Выбрать главу

С самого начала была Паревка сердцем антоновского мятежа, потому в оперативных сводках проходило селение как злобандитское. Поделен весь Кирсановский уезд был на села советские, нейтральные, бандитские и злостнобандитские. В злобандитских местах приказ № 171 должен быть осуществлен в полной мере. Было отчего разозлиться. Когда антоновщина еще не сломалась, то оказывала наибольшее сопротивление как раз в Паревке. Густые окрестные леса давали приют тысячам всадников. С холмов обязательно всматривался в горизонт дозор. На влажных Змеиных лугах, что прилегали к речке Вороне, отъедались после долгих переходов кони. Сам Антонов ходил по селу, а народ звонил в колокола, играл на гармошке и ел пирожки из сбереженного зерна.

Однако война докатилась и до Паревки. Многажды разбивал Антонов противника, пока не укрепился тот вкруг села, вынудив отступить партизанскую армию к островку Кипец, что за Змеиными лугами. Там, окопавшись у реки, устроили антоновцы свой последний лагерь. Ни паревский гарнизон, ни повстанцы не хотели и не могли сойтись в открытом бою. Блюли перемирие, вместе выпасая на Змеиных лугах боевых коней. Красные побаивались, что очередной выстрел всколыхнет вдруг все крестьянство и попрут на город с кольями не только мужики, но и бабы с ребятишками. Между ними Антонов и убежит. Ждали войска, когда прибудет обещанный резерв с химикатами, чтобы бандиты сами к ним в руки побежали.

Антонову тоже было не с руки атаковать. Только тот еще не покинул вождя, кто был предан ему беззаветно либо потерял все, что имел. Тысяча-полторы осталось от восьми полнокровных полков, громивших большевиков по всем уездам. Женщины, тайком приносившие из Паревки еду, крестили мужей, как будто в остывающих чугунках лежала не каша, а кутья. Пять раз на дню ожидался в Паревке конец света. Беглые донесли слух, что жестоко расправился ЧОН с соседней деревушкой. Переполошились паревцы: что это за ЧОН? Помещики вернулись? Большевики? Да нет, мелко как-то, разве человеческую силу ЧОНом назовут? Это конец света на Паревку идет.

Но ЧОН, вступив в село, никого не взял в заложники. Не погнал народишко в концентрационный лагерь, не сжег дома бандитов. Даже местный гарнизон, состоящий из странной солянки комсомольцев, солдат, курсантов и бывших продотрядовцев, ничего кровавого не дождался.

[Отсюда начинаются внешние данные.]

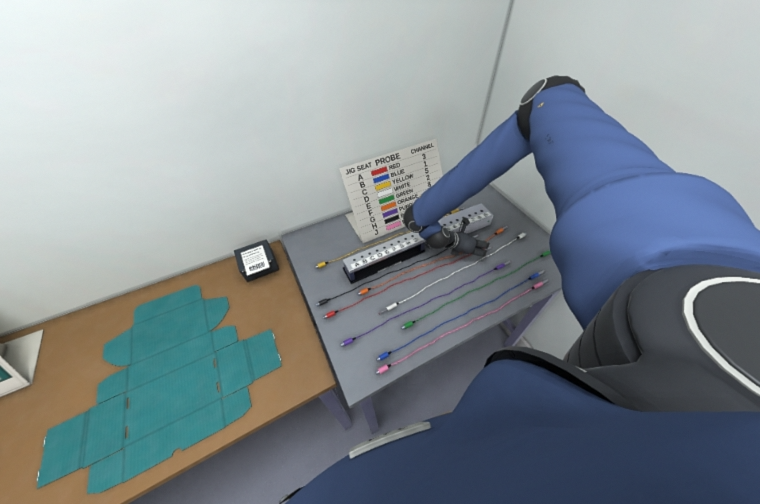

Особенно миролюбиво вел себя высокий и красивый комиссар. Он расквартировал пополнение и осведомился у командира боеучастка о текущем положении дел. Выяснилось, что легендарный Антонов находится буквально в паре верст от села и чуть ли не купается в Вороне с остатком своего воинства. На вопрос, почему же его до сих пор не атаковали, паревские большевики ответили, что вождь повстанья тут же уйдет в лес. Там его не найти, а сил, чтобы со всех сторон окружить Антонова, попросту нет. Да и тронься с места, как Паревка в десятый раз забунтует, вырежет большевистские ячейки и уйдет в барские сады, вон гляньте на холмы — там густо-густо, тоже никого не найдешь.

— Командование переходит к ревтройке, — холодно сказал комиссар.

О Мезенцеве было известно мало, поговаривали, что он приплыл откуда-то с Севера. Знали — воевал: то ли плавал по Балтике в брюхе железной черепахи, то ли дышал галицийской пылью. Когда пошли красноармейцы в баню, стали золой себя скрести, вспучились по телу Мезенцева багровые шрамы, похожие на запекшиеся под кожей молнии. С недоверием смотрели на командира голые красноармейцы. Сами они были тоненькие и худющие, до того липовые, что даже штыком не проколешь — кость одна. Но особенный шрам у комиссара был над правой бровью. Как будто вдавили туда что-то — точно хотели, чтобы лопнул глаз, да попали пальцем в твердую надбровную дугу, сломавшую чужой напор.

Мезенцев помылся, вытер сильное, жилистое тело и вышел на улицу, где распрямился во весь свой великий рост. Смотрясь в солнце, зачесал назад золотые волосы. Приладил к поясу наган и пошел один, без страха, по селу. Из-за лопухов зыркали на комиссара девки. Тайком от родителей заглядывались они на широкую большевистскую спину. Бесполезны были деревенские притирания: давно лежало за душой Мезенцева воспоминание о женщине — тонкой, как игла. Когда с нежностью думал о ней комиссар, отступали головные боли. Может, поэтому был милостив Мезенцев к затаившейся в страхе Паревке? Или испытывал голубоглазый Мезенцев к толстозадым и носатым паревцам воинское презрение, как когда-то варяг к стелящейся по долу чуди и мери?